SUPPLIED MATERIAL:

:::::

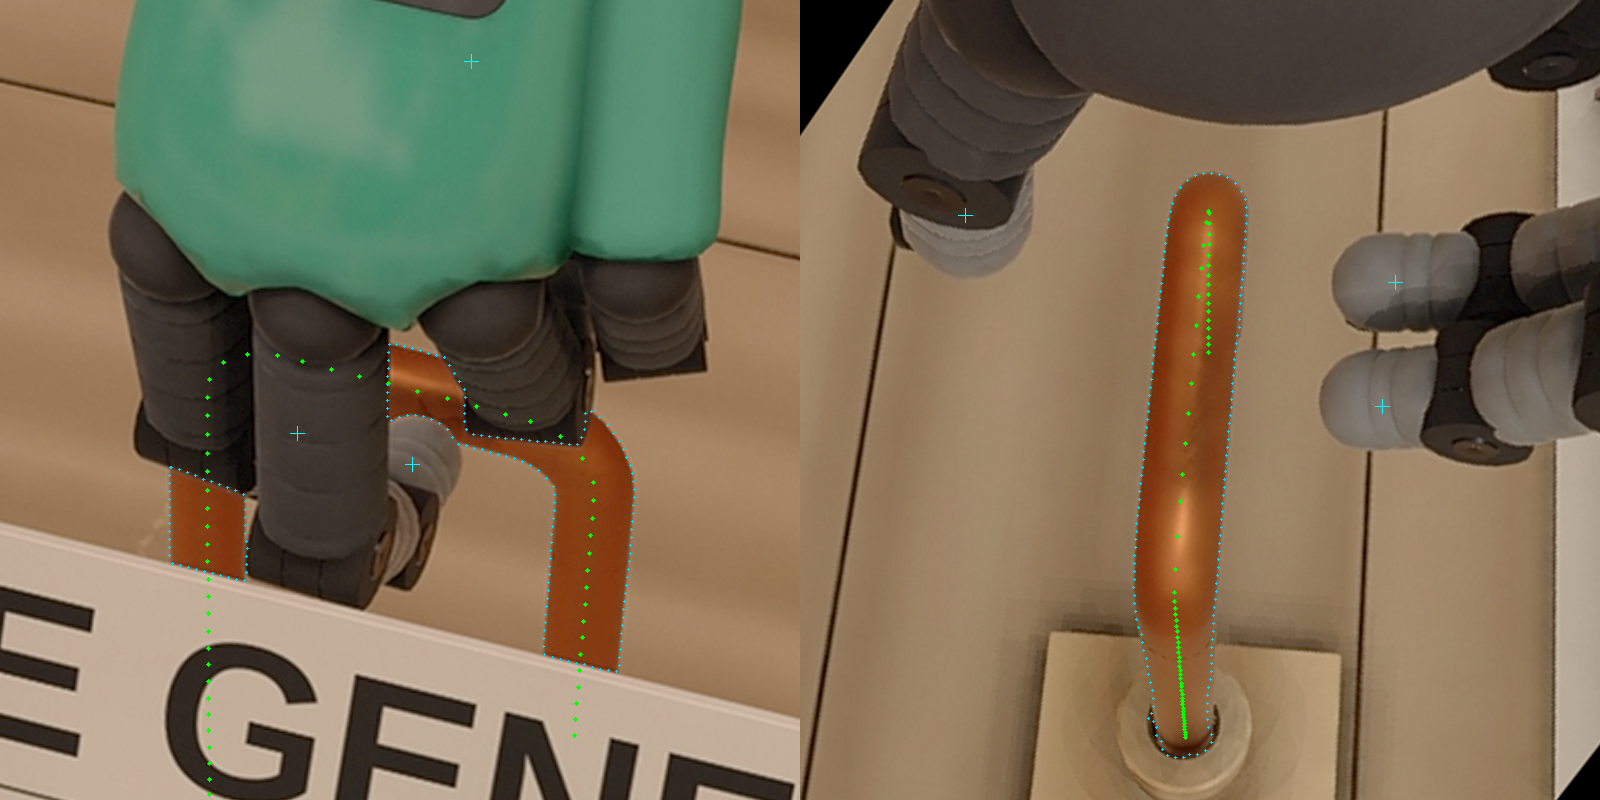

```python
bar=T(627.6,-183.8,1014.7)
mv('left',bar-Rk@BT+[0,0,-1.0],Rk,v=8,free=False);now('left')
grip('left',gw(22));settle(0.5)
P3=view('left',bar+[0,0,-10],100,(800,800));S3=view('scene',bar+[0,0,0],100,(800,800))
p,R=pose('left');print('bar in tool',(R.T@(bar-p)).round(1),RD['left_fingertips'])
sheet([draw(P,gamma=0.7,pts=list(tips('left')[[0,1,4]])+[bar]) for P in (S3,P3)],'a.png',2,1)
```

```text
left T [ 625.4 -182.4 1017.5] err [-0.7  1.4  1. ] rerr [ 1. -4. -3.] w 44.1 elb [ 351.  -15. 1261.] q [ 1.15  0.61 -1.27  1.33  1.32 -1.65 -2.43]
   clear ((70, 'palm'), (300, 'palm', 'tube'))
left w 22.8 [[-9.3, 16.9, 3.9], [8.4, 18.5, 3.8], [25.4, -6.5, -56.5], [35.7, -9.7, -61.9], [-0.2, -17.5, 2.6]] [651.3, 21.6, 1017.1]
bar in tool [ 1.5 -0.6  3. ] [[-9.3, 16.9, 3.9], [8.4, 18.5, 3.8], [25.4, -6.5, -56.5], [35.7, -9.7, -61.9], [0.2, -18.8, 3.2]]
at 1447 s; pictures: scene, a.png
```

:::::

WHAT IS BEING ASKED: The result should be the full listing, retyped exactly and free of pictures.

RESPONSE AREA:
```python
bar=T(627.6,-183.8,1014.7)
mv('left',bar-Rk@BT+[0,0,-1.0],Rk,v=8,free=False);now('left')
grip('left',gw(22));settle(0.5)
P3=view('left',bar+[0,0,-10],100,(800,800));S3=view('scene',bar+[0,0,0],100,(800,800))
p,R=pose('left');print('bar in tool',(R.T@(bar-p)).round(1),RD['left_fingertips'])
sheet([draw(P,gamma=0.7,pts=list(tips('left')[[0,1,4]])+[bar]) for P in (S3,P3)],'a.png',2,1)
```

```text
left T [ 625.4 -182.4 1017.5] err [-0.7  1.4  1. ] rerr [ 1. -4. -3.] w 44.1 elb [ 351.  -15. 1261.] q [ 1.15  0.61 -1.27  1.33  1.32 -1.65 -2.43]
   clear ((70, 'palm'), (300, 'palm', 'tube'))
left w 22.8 [[-9.3, 16.9, 3.9], [8.4, 18.5, 3.8], [25.4, -6.5, -56.5], [35.7, -9.7, -61.9], [-0.2, -17.5, 2.6]] [651.3, 21.6, 1017.1]
bar in tool [ 1.5 -0.6  3. ] [[-9.3, 16.9, 3.9], [8.4, 18.5, 3.8], [25.4, -6.5, -56.5], [35.7, -9.7, -61.9], [0.2, -18.8, 3.2]]
at 1447 s; pictures: scene, a.png
```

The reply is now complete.